PUBLISHES the book that way I'm going to


As I said, the distinction between "naturally occurring" and "normal" cropped up again as Chester and I walked back from the Beguiling through the Kensington Market and Chinatown areas. One of our on-going discussions is regarding prostitution. Chester's next graphic novel is autobiographical, all about his love life which has exclusively centered on Oriental prostitutes for some years now. Chester is, quite frankly, an all-out advocate of prostitution and sees absolutely no harm in it, so—at the very least—his next graphic novel should be a real eye-opener for those of us who actively dissent from that view and who take it as a given that pretty much everyone else does as well. And I expect he'll do his usual great job because he is very, very involved in his subject. Anyway, our differing views on prostitution has also made for some memorable conversations over lunch. As I said to Chet, if I didn't think that prostitution is absolutely and fundamentally wrong, I would be right there with him. I may not be wealthy but I usually have no trouble putting my hands on two or three hundred dollars if there's something that I want that costs two or three hundred dollars. With the advent of the Internet (just about the only reason Chet has an Internet account is for finding prostitutes) you eliminate the guesswork that was the bane of the two or three times that I did use prostitutes back in my pre-belief in God days. You would just call an escort service and you would have sex with whomever they chose to send over. To actually be able to pick from photographs on the dubya-dubya-dubya, make a phone call and a date and go over there and have sex with her…well, that's definitely "kid in a candy store" territory as far as I'm concerned.
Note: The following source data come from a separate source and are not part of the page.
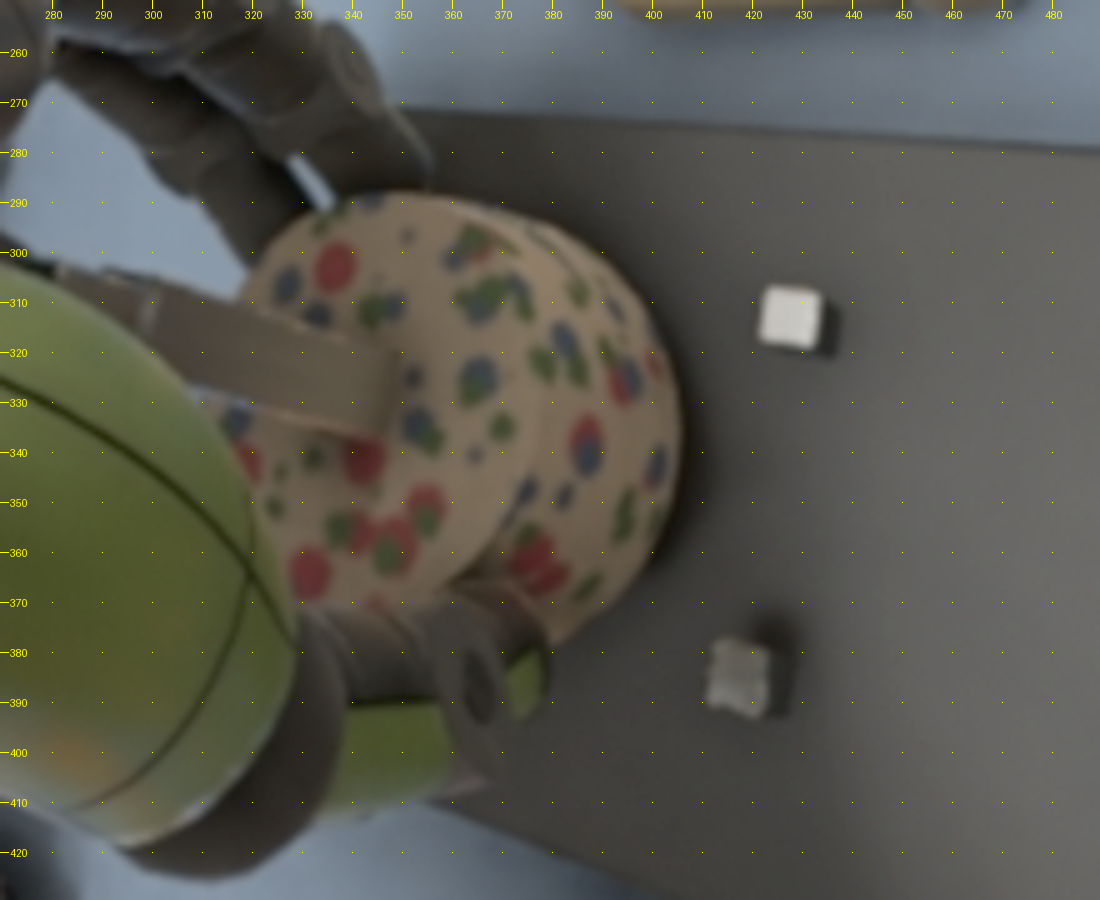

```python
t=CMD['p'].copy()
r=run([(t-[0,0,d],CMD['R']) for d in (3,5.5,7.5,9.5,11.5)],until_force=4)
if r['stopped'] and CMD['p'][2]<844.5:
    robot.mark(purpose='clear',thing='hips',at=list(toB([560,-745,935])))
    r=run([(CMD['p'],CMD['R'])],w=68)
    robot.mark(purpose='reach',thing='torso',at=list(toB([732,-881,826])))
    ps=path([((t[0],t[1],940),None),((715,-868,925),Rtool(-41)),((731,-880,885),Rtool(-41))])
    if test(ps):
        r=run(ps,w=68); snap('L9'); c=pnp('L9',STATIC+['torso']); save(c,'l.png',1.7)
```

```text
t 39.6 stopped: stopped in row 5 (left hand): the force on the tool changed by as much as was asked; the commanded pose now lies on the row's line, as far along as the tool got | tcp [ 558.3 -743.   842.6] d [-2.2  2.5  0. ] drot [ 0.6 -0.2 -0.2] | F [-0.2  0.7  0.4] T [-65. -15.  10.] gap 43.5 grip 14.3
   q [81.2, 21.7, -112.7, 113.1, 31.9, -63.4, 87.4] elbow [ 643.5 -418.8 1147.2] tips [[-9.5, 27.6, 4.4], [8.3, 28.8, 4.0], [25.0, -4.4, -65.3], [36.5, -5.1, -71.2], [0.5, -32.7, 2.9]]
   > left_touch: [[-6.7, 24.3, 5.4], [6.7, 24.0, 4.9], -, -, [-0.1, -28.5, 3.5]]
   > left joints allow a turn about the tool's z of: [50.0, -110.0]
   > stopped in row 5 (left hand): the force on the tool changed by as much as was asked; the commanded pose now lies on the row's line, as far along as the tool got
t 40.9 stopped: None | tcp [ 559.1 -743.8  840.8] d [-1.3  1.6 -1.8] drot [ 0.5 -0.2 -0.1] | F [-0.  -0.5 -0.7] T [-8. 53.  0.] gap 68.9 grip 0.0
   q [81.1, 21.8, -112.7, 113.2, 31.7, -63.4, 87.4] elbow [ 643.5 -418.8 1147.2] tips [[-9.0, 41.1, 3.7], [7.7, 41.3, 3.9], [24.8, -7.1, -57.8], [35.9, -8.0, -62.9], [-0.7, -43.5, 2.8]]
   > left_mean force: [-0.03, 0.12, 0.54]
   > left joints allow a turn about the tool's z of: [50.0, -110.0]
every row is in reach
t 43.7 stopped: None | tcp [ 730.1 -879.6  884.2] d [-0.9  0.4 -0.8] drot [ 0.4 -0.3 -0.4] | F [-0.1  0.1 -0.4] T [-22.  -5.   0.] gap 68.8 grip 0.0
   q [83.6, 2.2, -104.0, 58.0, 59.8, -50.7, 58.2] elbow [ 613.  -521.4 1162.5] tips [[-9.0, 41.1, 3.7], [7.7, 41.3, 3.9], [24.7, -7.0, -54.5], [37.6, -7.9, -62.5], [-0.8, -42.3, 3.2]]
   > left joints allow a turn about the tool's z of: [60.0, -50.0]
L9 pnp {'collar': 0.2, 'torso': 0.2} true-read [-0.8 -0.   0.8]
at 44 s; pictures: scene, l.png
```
There was a new wrinkle in our discussion this time. A mutual friend of ours had taken Chester's advice and had given on-line prostitution a try and his only complaint was the expense, but apart from that he was sold on it as opposed to traditional dating or courtship or all the rest. So, Chet was sort of crowing a bit about this (which was perfectly understandable). "Yes," I said, "I had been thinking about our mutual acquaintance (who happens to have a daughter) and I was wondering what his reaction would be if he found out his daughter was hooking online." This took the wind temporarily out of Chester's sails since the answer was obvious. However, as I said to Chet, I always try to be scrupulously fair in these discussions—I try to get to a point most nearly approximating Reality rather than just coming up with forensic arguments that favour my position or which hit an emotional hot button. Having considered my argument I thought there was a giant hole in it. The position of Chester and Libertarians like him is that prostitution is just another individual choice You can't legitimately take away a woman's right to choose to be a "sex trade worker" any more than you can take away her choice to work in the first place at a job of any kind. It's also fair to say that our mutual acquaintance uses auto mechanics whenever he needs his car repaired even though he probably wouldn't want his daughter to grow up to be an auto mechanic. I have no problem undercutting my own position in this way. My interest is Reality, not scoring brownie points..


(Chet's pretty good about undermining his own arguments, as well, which is one of the reasons that I enjoy talking with him. He subscribes to a number of Libertarian magazines and he said it's an on-going debate among Libertarians about letting go of their championing of vices like prostitution because it's just a very tough sell if you actually want to win elected office: to suggest that prostitutes are just another normal part of any workforce, recreational drugs are a harmless individual choice, etc. Well, you can be as casual about it as you like, you're going to get a lot of sales resistance from Joe and Jane Lunchbucket. Not an original observation, but I joked that Libertarians are just Conservatives who won't give up their vices.)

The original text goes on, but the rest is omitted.